Every year, the United States Department of Labor (DOL) gathers statistics, so it can learn more about how many workers are being hurt on the job. Based on 2014 statistics, we now know that almost one-fifth of all private industry employees lose their lives while working on construction sites.
This means that about 874 of the 4,251 total fatalities that occurred in 2014 involved workers employed on construction sites. We also know that more than one-half of those injuries were caused by what the DOL refers to as “the fatal four” – electrocutions, falls, being struck by falling objects, and getting “caught-in/between” machinery parts and other objects.
All of this data clearly indicates that construction site managers must keep doing a better job protecting all of their workers from serious injuries. After all, it’s currently estimated that about 500 workers’ lives could be saved each year if we can ever eliminate the annual number of “fatal four” injuries.
What Other Statistics Tell Us About Construction Site Dangers
Falls still cause far too many deaths. During 2014, the DOL learned that 349 of the total 874 deaths (39.9%) were the result of falls;
Electrocutions remain far too common. It’s believed that seventy-four (74) of these deaths (8.5%) occurred in 2014;
Too many workers are still being struck by falling objects (usually from one level to another). We now know that 73 construction workers (8.4% of the total) lost their lives due to these types of injuries in 2014;
Workers caught-in/between machinery parts and other objects, Twelve people lost their lives (1.4% of the total) in 2014 when they suffered this type of accident.
A close examination of the Top Ten OSHA (Occupational Safety and Health Administration) standards showed that many construction sites are failing to uphold them. (Here’s a copy of that Top Ten List — taken from published Department of Labor statistics.)

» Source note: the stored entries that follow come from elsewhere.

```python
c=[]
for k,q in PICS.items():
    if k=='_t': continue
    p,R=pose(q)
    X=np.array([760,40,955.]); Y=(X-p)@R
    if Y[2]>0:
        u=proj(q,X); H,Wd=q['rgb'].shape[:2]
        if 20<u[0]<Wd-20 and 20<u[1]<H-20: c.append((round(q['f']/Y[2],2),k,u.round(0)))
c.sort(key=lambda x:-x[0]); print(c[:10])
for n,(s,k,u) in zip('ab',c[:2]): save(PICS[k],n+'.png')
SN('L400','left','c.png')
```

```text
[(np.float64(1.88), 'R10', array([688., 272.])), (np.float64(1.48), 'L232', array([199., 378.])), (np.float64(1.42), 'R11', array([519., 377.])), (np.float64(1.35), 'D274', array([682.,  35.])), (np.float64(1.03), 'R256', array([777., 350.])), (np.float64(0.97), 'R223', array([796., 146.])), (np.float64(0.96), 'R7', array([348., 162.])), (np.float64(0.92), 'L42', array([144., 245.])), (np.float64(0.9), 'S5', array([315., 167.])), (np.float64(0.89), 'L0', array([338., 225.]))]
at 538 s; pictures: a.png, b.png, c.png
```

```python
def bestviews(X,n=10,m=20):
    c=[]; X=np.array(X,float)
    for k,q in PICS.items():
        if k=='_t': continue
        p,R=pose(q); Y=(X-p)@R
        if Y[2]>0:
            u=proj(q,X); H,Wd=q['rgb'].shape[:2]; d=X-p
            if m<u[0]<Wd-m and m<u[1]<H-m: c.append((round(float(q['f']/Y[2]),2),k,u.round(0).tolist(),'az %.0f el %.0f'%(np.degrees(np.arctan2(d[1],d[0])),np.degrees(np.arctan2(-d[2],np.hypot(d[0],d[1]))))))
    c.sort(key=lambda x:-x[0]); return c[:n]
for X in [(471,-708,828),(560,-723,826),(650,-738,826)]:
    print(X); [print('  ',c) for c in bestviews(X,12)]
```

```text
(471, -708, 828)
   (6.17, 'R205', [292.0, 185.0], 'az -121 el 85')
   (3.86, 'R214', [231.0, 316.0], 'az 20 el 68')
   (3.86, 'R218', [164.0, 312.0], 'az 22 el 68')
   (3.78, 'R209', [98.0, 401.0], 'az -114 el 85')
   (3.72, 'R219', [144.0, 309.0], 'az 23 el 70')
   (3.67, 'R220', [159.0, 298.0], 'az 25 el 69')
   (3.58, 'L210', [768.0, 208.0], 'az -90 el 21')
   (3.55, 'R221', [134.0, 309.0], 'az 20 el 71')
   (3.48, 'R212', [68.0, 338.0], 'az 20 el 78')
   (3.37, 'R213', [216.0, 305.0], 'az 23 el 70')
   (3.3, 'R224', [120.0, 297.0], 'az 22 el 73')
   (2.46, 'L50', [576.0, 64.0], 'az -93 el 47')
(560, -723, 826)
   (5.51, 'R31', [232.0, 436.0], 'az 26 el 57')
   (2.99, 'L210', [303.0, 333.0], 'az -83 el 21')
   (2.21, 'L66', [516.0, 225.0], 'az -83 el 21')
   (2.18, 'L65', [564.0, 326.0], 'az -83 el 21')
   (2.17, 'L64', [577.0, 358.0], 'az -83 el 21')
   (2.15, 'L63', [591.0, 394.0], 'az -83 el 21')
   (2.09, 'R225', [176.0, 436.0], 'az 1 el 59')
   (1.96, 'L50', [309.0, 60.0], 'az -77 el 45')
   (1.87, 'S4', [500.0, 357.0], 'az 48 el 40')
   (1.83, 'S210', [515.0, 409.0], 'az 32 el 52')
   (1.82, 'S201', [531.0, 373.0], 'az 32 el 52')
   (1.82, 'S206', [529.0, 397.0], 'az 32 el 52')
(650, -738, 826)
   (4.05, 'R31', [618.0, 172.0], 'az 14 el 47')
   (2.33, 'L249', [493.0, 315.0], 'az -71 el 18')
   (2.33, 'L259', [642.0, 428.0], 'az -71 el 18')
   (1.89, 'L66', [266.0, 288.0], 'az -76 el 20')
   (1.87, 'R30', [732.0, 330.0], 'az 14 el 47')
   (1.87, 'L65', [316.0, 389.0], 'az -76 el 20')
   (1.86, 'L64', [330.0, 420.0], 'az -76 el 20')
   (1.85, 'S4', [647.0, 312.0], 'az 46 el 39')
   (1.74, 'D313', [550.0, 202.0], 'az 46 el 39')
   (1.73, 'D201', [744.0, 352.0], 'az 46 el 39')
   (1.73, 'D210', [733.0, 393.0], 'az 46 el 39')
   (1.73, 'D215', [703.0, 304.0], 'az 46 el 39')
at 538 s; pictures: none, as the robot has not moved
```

Incorrect usage of ladders during construction projects;
Improper electrical wiring – or handling of various components and equipment;
Faulty handling of machinery and use of guards on machines; and
Poor design of electrical systems – and improper handling of industry requirements.
These deaths continue happening, even though thousands of on-site state and federal workplace inspections are completed each year. During 2014, the Department of Labor conducted over 36,000 federal workplace safety inspections. This number is in addition to the more than 47,000 state plan inspections.
Useful Construction Site Safety Tips
All employees must be properly tested (or licensed). Likewise, all applicants must provide medical documentation of their current physical fitness for certain types of construction work. When an employer fails to follow these guidelines, they put far too many lives at risk;
Work-site managers must keep reviewing all current OSHA/federal and state safety guidelines. This is critical since new workplace dangers are regularly discussed in government publications;
Workers deserve the safest equipment available. They must be provided with supported aerial lifts, scaffolds, and safe work platforms. Also, all ladders must be regularly checked to be sure they’re still working properly;
Employers should recommend the best construction safety clothing available. Workers need properly-fitting safety helmets, gloves that have proper gripping surfaces, and sunglasses (or equipment goggles) that keep out all dangerous glare from machinery or the sun;
Everyone must be properly trained regarding the equipment they’re assigned to use. They must also be told to keep metal ladders away from electrical equipment and nearby power lines;
Employees should work in teams. This can prove critical when one person is injured – so the other person can quickly summon help;
Every worker must be told about the closest safety area – a place where people gather when storms or sudden accidents occur on site. It’s also best if every worker has a cell phone available – for work purposes only. This can prove very useful when an accident unfolds.
While this list above isn’t intended to be comprehensive, it can help work-site managers cut down on injuries and fatalities.